Alheios a isso, meninos empinam pipas neste final de julho. Logo mais, agosto trará a volta ás aulas e eles querem espremer até a última gota o desejo de alcançar a Lua no firmamento. Tentam dominar a mecânica do voo. Fazem rasantes, sobem velozmente, exercem a vontade permanente de voltarem à essência da qual somos feitos – sonhos.
Ao caminhar pela tarde-quase-noite, quando a luz ainda se espraia pelo céu e a Lua quarto-minguante, que já foi de sangue há pouco, surge plena de promessas, presencio outros meninos e uma menina, a melhor de todos, a jogar futebol na quadra esportiva. Vestem camisas de times de fora. O dito “País do Futebol” transformou-se um entreposto vendedor de mitos. Jogar pelo prazer do jogo não é suficiente. O desejo de se tornar estrangeiro é o maior objetivo. A pátria, apenas uma referência distante… Tão distante, que vestir a camisa do País em que nasceu é apenas mais um troféu na carreira de quem nem se iniciou. Por causa de alguns ídolos, milhões vendem as suas almas de criança, enquanto a Lua participa como simples testemunha semicircular, a pairar solene e indiferente.
No dia seguinte, a andar no Centrão por ruas em que hotéis baratos são usados por amantes refugiados entre lojas de produtos de pintura e desenho, observo um senhor que caminha com dificuldade, a apoiar os seus passos curtos com uma bengala. Através de uma alça pendurada no pescoço, carrega uma tela vazia recém-comprada, a fazer contrapeso. Especulo que seja pintor. Concebo que aquele plano vazio será transformado por seu talento em mais sonho e o identifico como um igual a mim…

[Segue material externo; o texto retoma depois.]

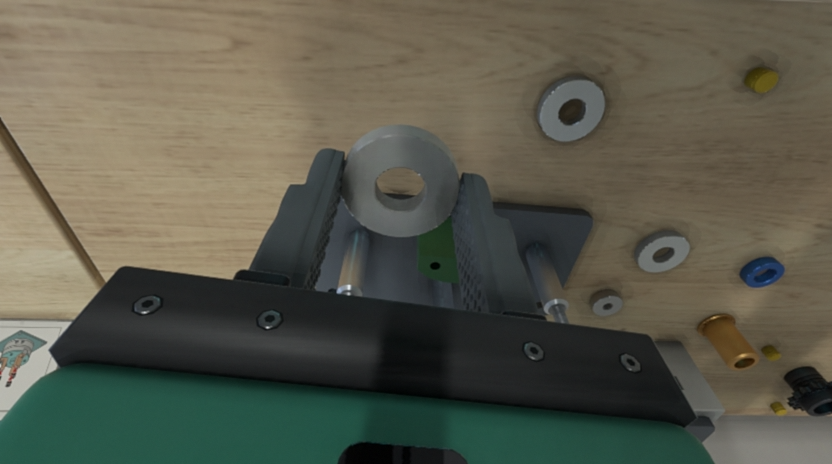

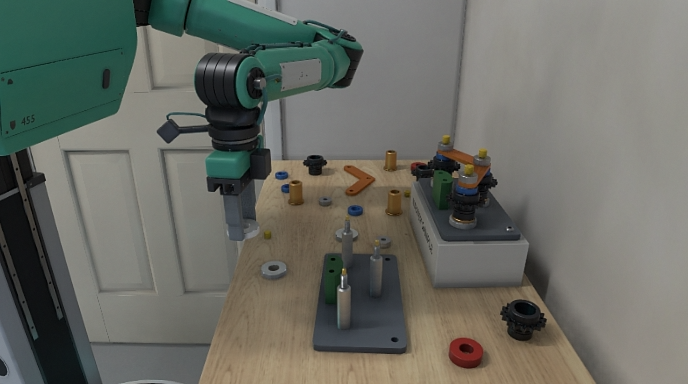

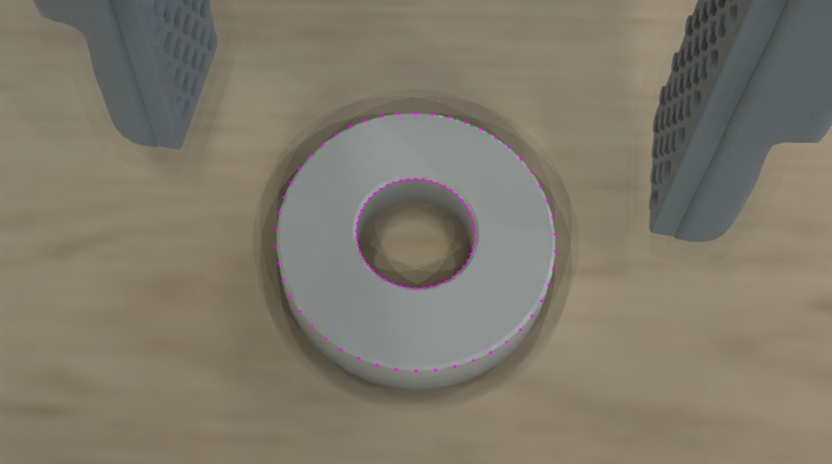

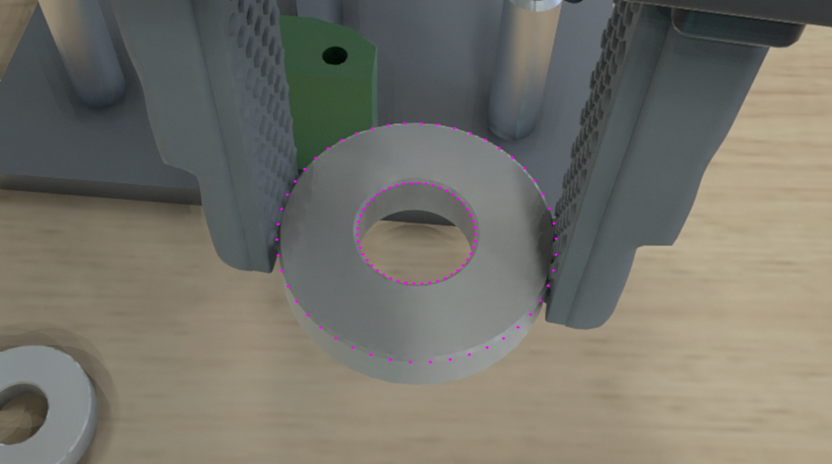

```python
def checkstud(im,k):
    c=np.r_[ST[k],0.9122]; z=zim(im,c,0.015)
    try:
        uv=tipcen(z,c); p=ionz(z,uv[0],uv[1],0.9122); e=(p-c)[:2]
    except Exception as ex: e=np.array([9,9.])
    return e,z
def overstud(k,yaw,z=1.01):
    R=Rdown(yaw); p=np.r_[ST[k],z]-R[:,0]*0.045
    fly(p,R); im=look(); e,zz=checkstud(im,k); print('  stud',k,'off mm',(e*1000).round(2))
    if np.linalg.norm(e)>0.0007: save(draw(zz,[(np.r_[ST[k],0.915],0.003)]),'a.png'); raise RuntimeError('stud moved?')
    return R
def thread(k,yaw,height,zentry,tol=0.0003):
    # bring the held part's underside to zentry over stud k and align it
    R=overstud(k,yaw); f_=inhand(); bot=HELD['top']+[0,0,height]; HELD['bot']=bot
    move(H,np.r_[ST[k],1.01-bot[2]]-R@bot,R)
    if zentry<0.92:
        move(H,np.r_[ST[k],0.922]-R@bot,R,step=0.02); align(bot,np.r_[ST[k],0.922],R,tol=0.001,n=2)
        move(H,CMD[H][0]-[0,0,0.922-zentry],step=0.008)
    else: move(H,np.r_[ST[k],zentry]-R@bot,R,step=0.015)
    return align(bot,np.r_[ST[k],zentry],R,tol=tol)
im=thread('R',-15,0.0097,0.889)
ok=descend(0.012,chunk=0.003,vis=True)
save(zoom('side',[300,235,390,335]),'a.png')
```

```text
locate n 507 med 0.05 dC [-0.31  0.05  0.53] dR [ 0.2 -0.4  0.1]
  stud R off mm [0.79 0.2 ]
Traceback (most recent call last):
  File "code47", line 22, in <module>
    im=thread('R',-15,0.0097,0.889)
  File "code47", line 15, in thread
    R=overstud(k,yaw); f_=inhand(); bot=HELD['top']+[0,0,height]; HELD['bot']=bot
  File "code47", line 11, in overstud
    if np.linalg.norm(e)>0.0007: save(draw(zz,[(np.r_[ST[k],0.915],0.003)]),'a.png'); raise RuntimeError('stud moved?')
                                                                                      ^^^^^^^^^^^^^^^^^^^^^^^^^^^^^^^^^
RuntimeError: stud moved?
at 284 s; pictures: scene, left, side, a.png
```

Logo mais, me descolo por baixo da terra, serpente em meu ninho, e chego à Paulista. Através das torres de vidro, as luzes camuflam a presença da Lua. São reflexos enganadores do espírito empreendedor de seres humanos de todas as eras. Um dia, o ciclo se completará e salvaremos o planeta de nossa presença. Nossos companheiros animais, sobreviventes a nós, olharão para as sucessivas fases da Lua, sem especularem porque reflete aquela luz perene que um dia fez sonhar outros bichos que os aprisionavam, agora esquecidos. A Lua será então, tão somente, um corpo inominável…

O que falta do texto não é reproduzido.